Given there is no intention of growing popular state schools, in fact Labour want to “take back control” of admissions for all maintained schools rather than allow the good ones to expand and the rubbish ones to wither, the catchment area premium and grammar school contests will become even more intense (more demand for the same supply); as noted here by a comprehensive teacher “the refugees from the private sector will inevitably take places from less privileged children at the best comprehensives. The only way to remedy this would be to create additional places at outstanding state schools, but the Government has no intention of doing that”; and as reported here this is already happening.
Commentators’ failure to consider how market structure defines price and performance, while complaining vigorously about both, illustrates the intellectual vacuum in this Government’s education project.
So Phillipson complains about segregated education, and pricing-out the middle-classes, and exclusivity. She has chosen the perfect flagship policy…to make these concerns worse.
For future discussion: what are the education policies that could instead encourage more competition and make independent education more accessible?

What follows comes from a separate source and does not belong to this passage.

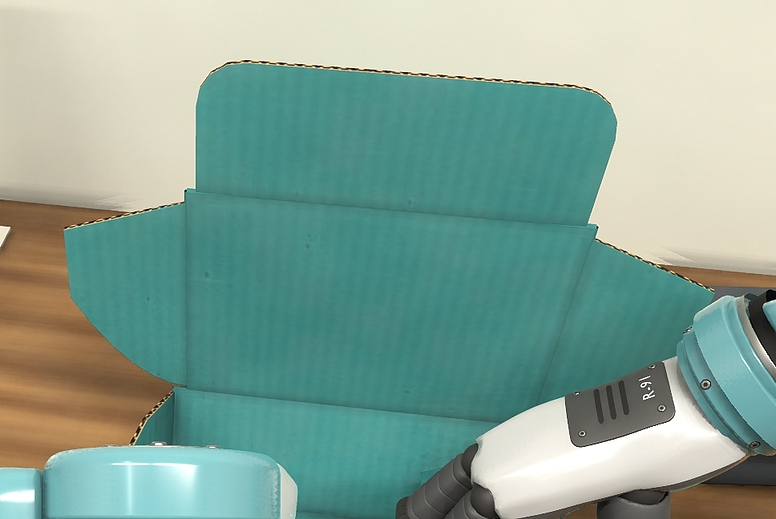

Obviously, offering parents a voucher towards the cost of their children’s education would be a good way of increasing parental choice and expanding the offerings available. To be redeemed in a state school at no extra cost, or a private one at variable extra cost depending on the bells & whistles offered.
One of my clients who is very tolerant of my endless complaining on this subject mentioned he’d educated his kids at an independent school in Les Gets (he was having a couple of years “working” from the mountains). That school was funded by the state, demanded a small additional contribution in money and a fairly significant contribution of parent engagement in school life (according to parent’s metier). There was another nearby demanding more money and less in-kind contribution. You can see why a government whose instinct is to control everything would hate this. Such measures demand some thinking to avoid entrenching the disadvantage of those with disengaged parents but with enough choice being exercised they’d quickly run out of duff schools to default their children into.